Тетка скривилась:
— Ты серьезно?
— Разумеется.
— Брось! Ну, что Италия?.. Вот Россия!..
— А что Россия?
— Россия — это да! Мне кажется, что у вас все не так.
— У нас и есть все не так.
— Я не об этом…
Она долго говорила мне о том, что обновление должно прийти с Востока. О великой православной духовности — особой… очень искренней. О том, что на Западе люди верят: русским удалось сохранить что-то такое, что давно утеряно у них и в чем все мы очень нуждаемся.
Господи, думал я, как же все-таки хорошо там, где нас нет!
Девять
1
У водителя, который подвозил меня из хабаровского аэропорта, были бегающие глаза. Всю дорогу он бубнил что-то о головорезах из комсомольской мафии, приставленных к горлу ножах, за копейки зарезанных таксистах. Денег за пятнадцатиминутную поездку он попросил столько, будто доехал непосредственно до Петербурга.
При выезде из аэропорта стоял огромный стенд с лицом первооткрывателя местных земель Ерофея Хабарова. Из аэропорта водитель отвез меня к железнодорожному вокзалу. Перед вокзалом стоял памятник Хабарову.
Здание вокзала было обшарпанным, разваливающимся, упрятанным в строительные леса.
Все вокзалы моей страны пахнут одинаково: смесью хлорки, лука из пирожков и рвоты. Мимо очереди в кассу бродили дети с характерными отеками на лице: дети нюхали клей «Момент».
Я не собирался задерживаться в Хабаровске надолго. Я хотел купить билет на ближайший поезд и уехать отсюда.
В очереди передо мной стоял паренек, который ел… даже не знаю, что это было. Но пахло оно омерзительно. Доев, паренек громогласно рыгнул и начал, громко цокая языком, чистить зубы.
Кассирше нравилось отказывать людям.
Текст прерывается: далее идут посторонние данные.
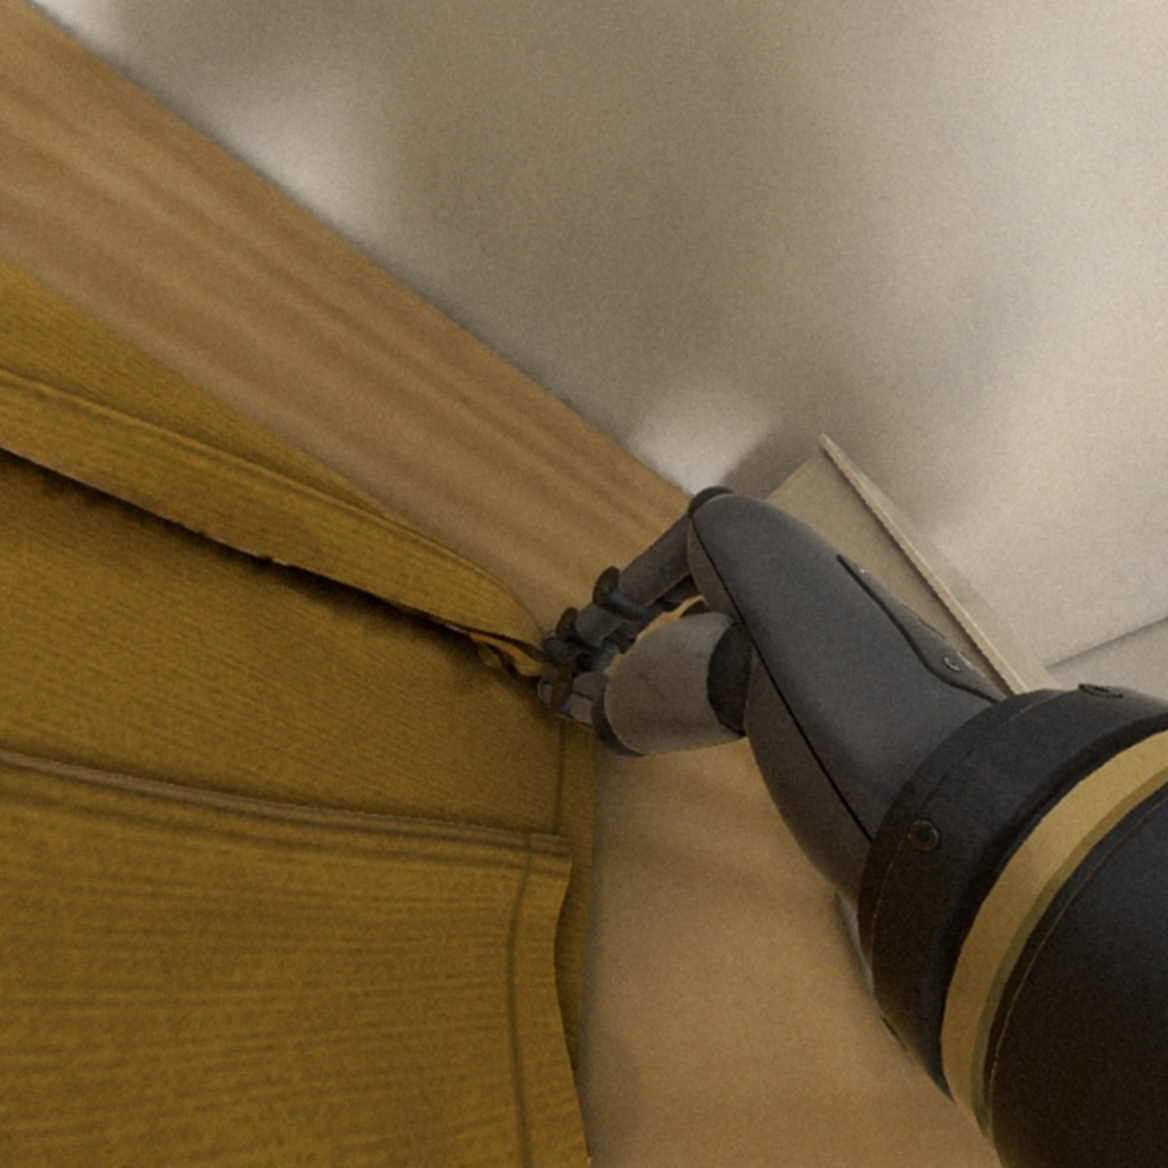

Ни один клиент не отошел от ее окошка, получив то, что хотел получить. Я тоже не отошел. Я хотел уехать прямо сегодня, но кассирша сказала, что билеты есть только на завтрашнее утро.
Я не спорил. Достав из кармана деньги, я заплатил за билет на поезд, уходящий завтра с утра.
2
Ночь я провел в вокзальной «Комнате отдыха». За $4 мне была выделена койка в восьмиместной комнате. Правда, помимо меня в «Комнате» ночевал всего один человек.
Кровати стояли впритык. В углу имелся шкаф без дверей. Дизайн помещения не менялся со сталинских времен. На дверях туалета были не буквы «М» и «Ж», а силуэты мужчины в допотопной шляпе и женщины с высокой прической.
На окне комнаты висели выцветшие занавески. Стекла были покрыты слоем льда толщиной в ладонь. Чтобы не дуло в щели, на подоконнике лежало несколько старых, местами прожженных матрасов.
Что творится снаружи видно не было. Зато были слышны вечные звуки вокзалов: эхо от радиоголосов, крики женщин, лязг колес на стыках рельсов.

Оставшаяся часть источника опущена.